Although not as well known as the nearby Bisti Badlands, Ah-Shi-Sle-Pah is a vast, hoodoo-dominated collection of weird and wild rock formations.
“It’s a wilderness area that’s really a badlands wilderness area,” said Stan Allison, a Bureau of Land Management outdoor recreation planner. “It’s known for its outstanding badlands.”
There are no paths or signs to guide visitors through the maze of impossible shapes, but the walking is easy and the gawking is plentiful. Creature comforts, however, are non-existent.
“It’s definitely a pick your own adventure place,” Allison said. “It’s definitely for folks who are able to get out on their own and take care of themselves on their own and figure it out on their own.”
And for the wilderness wanderers, Ah-Shi-Sle-Pah is perfect.
“It’s what a lot of people are looking for,” he said. “To enjoy wilderness on its own terms without any hand-holding.”

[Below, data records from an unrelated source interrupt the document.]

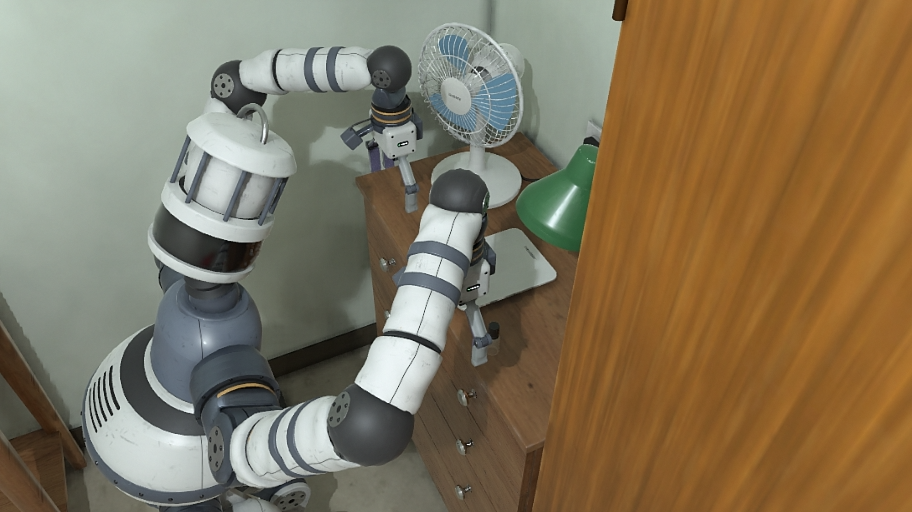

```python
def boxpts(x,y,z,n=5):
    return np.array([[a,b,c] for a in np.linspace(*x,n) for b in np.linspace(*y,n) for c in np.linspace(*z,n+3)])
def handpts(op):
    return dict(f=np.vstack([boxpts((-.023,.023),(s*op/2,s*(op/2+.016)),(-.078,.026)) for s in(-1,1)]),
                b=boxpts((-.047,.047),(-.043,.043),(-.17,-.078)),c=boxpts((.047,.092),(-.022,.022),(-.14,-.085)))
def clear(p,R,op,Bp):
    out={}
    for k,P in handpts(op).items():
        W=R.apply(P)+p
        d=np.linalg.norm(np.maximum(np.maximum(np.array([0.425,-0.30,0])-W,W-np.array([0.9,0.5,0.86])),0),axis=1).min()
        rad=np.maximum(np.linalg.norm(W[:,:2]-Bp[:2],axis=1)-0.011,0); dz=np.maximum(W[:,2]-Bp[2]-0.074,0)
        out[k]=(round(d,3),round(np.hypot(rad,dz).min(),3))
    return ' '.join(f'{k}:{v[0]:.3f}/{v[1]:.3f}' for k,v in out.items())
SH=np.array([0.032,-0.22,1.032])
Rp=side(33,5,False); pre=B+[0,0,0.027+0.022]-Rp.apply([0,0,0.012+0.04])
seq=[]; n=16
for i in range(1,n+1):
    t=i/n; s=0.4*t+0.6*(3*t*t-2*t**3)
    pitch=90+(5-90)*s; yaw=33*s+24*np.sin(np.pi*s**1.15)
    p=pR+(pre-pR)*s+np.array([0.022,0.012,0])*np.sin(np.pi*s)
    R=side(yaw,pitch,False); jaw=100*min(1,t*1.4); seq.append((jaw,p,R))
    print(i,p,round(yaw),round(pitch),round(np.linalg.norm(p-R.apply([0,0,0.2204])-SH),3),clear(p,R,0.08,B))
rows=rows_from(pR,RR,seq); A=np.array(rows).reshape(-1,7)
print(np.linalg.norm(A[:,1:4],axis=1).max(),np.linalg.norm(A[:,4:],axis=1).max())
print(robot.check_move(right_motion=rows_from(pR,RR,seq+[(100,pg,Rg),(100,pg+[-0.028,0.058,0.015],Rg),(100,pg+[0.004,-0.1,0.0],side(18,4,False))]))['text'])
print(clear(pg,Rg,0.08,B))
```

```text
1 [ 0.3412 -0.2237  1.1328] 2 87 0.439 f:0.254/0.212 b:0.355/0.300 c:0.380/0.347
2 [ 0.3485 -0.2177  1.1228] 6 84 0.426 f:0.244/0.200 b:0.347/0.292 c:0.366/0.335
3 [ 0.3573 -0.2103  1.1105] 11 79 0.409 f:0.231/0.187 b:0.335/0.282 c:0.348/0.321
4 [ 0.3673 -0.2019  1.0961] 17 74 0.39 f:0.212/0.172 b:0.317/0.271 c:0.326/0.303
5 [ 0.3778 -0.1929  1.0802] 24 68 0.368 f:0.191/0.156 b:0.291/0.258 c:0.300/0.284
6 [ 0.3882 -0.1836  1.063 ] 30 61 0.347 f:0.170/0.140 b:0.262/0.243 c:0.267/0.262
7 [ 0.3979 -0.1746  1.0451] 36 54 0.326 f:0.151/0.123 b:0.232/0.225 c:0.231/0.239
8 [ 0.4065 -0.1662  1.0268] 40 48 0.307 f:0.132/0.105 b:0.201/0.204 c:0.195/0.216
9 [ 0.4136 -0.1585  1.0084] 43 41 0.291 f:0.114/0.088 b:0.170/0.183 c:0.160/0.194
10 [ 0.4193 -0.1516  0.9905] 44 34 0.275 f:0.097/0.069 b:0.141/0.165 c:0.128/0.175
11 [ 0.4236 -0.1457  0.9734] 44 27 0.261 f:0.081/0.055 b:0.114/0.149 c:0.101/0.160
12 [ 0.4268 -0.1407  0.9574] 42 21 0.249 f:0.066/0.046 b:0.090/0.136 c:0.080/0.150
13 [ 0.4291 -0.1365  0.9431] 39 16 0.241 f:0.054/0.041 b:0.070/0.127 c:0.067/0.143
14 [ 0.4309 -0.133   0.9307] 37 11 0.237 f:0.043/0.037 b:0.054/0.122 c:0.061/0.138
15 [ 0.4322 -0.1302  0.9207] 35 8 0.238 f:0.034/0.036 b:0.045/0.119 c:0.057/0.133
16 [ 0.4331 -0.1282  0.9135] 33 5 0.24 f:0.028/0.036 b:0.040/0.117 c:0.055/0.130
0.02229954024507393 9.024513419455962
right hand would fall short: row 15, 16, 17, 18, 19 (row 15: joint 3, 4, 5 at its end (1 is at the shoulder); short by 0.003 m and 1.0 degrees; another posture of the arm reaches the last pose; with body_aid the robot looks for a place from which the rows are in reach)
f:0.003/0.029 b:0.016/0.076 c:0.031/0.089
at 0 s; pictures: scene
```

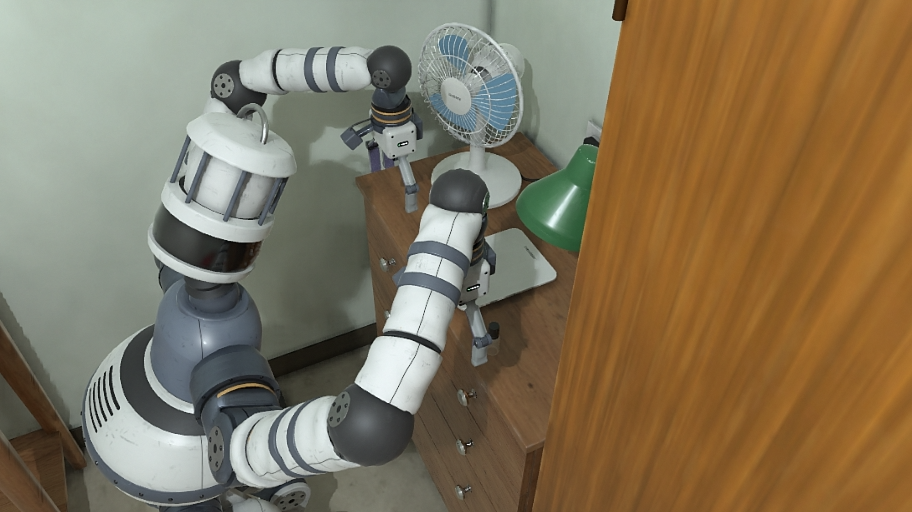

The area had been known for three striking formations, Alien Throne, King of Wings and Valley of Dreams, Allison said, but with land managers overseeing a confusing checkerboard of property boundaries, all three fall outside the Ah-Shi-Sle-Pah. This remains particularly important now as COVID-19 practices have the Navajo Nation still closed to outsiders.

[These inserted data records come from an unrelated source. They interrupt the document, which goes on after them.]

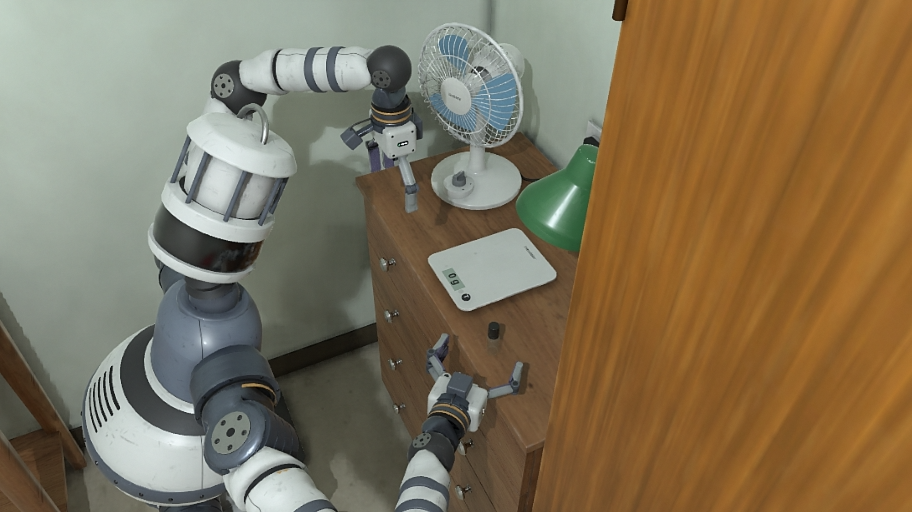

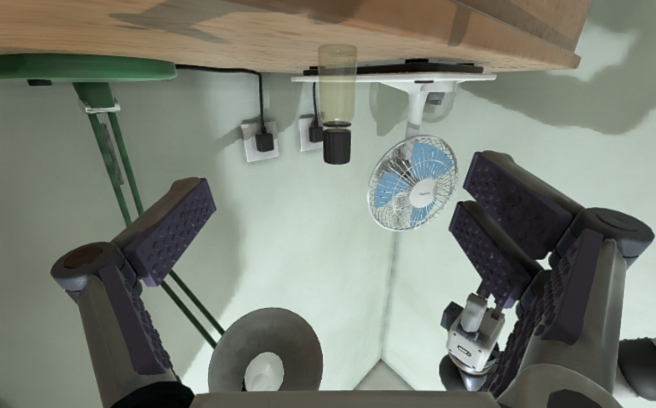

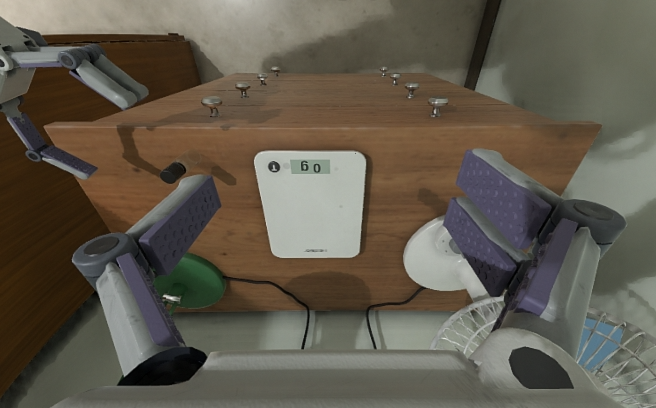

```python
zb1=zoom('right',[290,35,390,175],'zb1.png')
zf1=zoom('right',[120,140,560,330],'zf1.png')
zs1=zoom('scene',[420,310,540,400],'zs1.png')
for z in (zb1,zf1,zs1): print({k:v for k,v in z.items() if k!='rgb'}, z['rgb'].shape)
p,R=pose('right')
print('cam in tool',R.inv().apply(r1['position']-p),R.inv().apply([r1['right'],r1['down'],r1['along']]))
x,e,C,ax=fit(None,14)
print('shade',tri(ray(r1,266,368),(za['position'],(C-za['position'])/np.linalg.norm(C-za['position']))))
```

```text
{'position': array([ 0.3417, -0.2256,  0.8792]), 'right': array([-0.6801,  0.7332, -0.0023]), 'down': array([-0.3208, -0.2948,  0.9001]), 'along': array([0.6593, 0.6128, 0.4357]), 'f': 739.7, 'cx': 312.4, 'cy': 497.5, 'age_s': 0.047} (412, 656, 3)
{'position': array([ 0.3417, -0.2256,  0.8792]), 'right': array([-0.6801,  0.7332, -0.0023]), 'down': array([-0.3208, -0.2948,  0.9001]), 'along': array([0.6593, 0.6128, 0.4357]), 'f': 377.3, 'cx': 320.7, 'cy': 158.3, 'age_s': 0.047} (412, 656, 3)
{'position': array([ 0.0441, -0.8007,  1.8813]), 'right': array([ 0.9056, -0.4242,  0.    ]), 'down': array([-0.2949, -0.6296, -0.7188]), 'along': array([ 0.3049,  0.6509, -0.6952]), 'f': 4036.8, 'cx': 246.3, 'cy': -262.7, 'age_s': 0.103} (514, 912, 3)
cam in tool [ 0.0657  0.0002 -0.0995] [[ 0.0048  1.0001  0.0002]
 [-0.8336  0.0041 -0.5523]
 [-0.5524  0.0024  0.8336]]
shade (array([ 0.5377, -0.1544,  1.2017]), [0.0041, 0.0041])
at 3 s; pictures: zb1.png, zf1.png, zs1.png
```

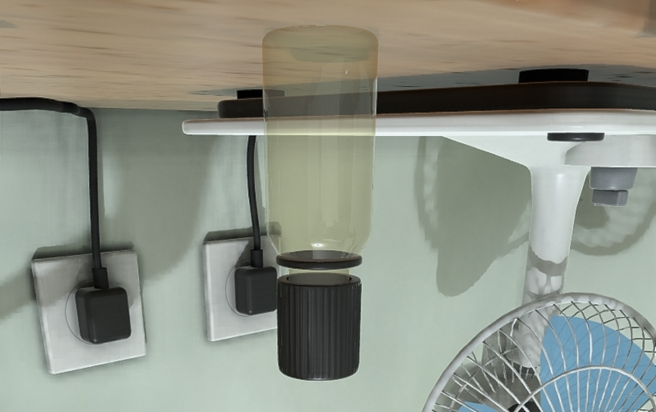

“It’s really important in the area to know who the land owner is,” he said. “You don’t want to be trespassing on Navajo lands without permission.”
Given the lack of signs and fences, however, this can be a challenge, although Allison recommended the use of the bureau’s hunting and recreation maps app (blm.gov/maps) that do a pretty good job of delineating an area’s overseer.
The main, but informal, trailhead off of County Road 7800, about 15 miles from New Mexico 550, provides ready access to the southern edge wilderness area via a half-mile walk.
“Walk to the north, walking across sage brush and plains and you get to the edge of the badlands area,” Allison said. “It’s pretty spectacular because the badlands stretch out in front of you.”
Yellowed sandstone caps cover stems of softer mudstone that eroded away, forming the savage scenery that looks more at home in a science fiction movie.
Ah-Shi-Sle-Pah Wash is lined on both sides by one intense formation after another, flashing a veritable rainbow of colors from bright oranges and yellows to muddy browns to shades of white and deep indigo.
Petrified wood abounds (do not take any), in the form of chips and logs, and even stumps complete with roots. The area is rife with fossils of both plant and animal life dating back millions of years, Allison said. Dinosaur bones have been discovered throughout the area.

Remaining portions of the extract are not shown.